Un titre qui sort des sentiers battus et attire l’attention, une illustration magnifique d’Anouck Faure, un récit original.



« Acteur, il invitait des personnages dans son corps. Marionnettiste, il devait injecter dans le tissu et les bois des poupées ces autres personnages. Il restait lui-même, bien trop solidement : l’oiseau qu’était son esprit chagrin se débattant dans la cage de son squelette. »

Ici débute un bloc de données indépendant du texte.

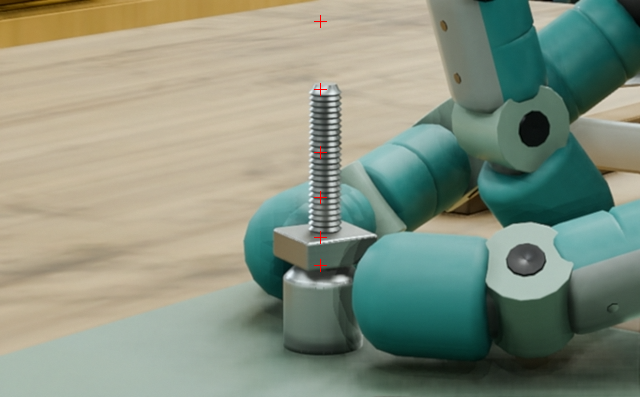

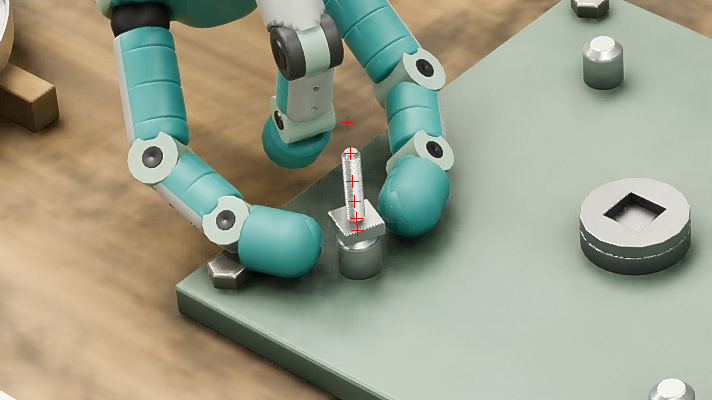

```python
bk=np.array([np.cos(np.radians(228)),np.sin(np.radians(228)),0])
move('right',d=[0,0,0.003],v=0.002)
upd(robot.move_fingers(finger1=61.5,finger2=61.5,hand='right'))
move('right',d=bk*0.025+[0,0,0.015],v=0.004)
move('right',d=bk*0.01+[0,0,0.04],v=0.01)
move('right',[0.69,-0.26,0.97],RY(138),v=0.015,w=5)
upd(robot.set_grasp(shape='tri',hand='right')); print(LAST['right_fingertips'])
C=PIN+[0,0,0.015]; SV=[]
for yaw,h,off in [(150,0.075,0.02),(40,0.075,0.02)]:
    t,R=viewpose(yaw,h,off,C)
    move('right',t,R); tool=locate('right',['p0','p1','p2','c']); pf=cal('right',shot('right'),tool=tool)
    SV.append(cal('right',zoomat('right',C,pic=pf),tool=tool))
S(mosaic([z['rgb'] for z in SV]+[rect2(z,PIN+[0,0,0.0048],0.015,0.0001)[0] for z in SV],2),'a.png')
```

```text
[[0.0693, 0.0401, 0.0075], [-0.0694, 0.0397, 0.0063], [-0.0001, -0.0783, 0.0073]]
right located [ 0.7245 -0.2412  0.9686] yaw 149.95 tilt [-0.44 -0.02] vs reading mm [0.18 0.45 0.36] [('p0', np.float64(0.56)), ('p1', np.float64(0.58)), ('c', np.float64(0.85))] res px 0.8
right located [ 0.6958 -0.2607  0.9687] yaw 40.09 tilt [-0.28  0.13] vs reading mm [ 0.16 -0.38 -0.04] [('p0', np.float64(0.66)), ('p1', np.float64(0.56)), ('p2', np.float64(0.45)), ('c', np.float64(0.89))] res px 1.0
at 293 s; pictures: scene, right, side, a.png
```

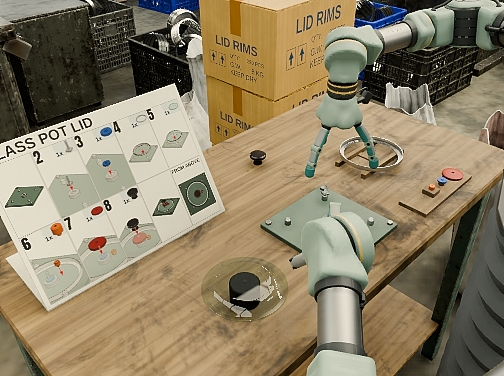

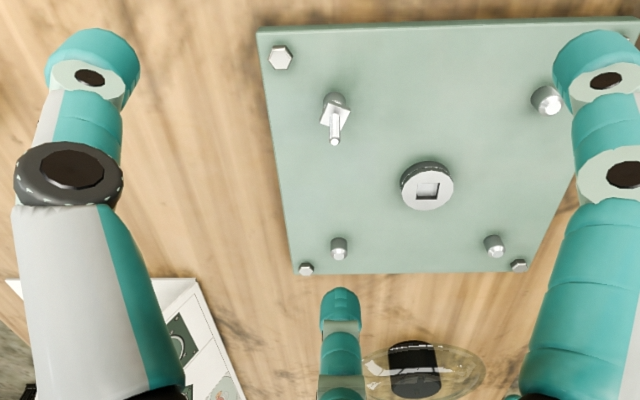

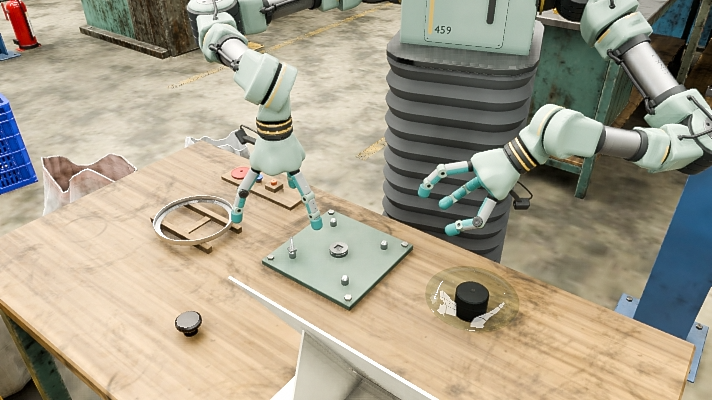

Les États-Unis, de nos jours. Ayant très tôt opté pour le vagabondage et la liberté, un jeune homme erre de ville en ville, d’état en état. En compagnie d’Enjoliveuse, une chatte noire qui le suit partout, il mène une existence pour moitié de vagabond du rail, pour moitié de forain. Individualiste et lunatique, doté d’une aptitude formidable à l’imitation, il est à la fois bateleur et escroc, à la fois artiste et voleur. Véritable caméléon humain, il est capable de se transformer en n’importe quelle personne croisée quelques instants auparavant, membre de son public ou simple passant. Des capacités qui pourraient apparaître surnaturelles si elles étaient capables de le mettre entièrement à l’abri des poursuites de ses victimes, ce qui n’est pas toujours le cas. Voilà pourquoi il est sans cesse en mouvement, voilà pourquoi il évite de retourner sur les lieux de ses frasques et de ses méfaits. Mais, bientôt, il sera poursuivi par quelque chose de bien plus dangereux qu’une simple dupe, par quelque chose qui pourrait exiger bien plus que de simples sommes d’argent.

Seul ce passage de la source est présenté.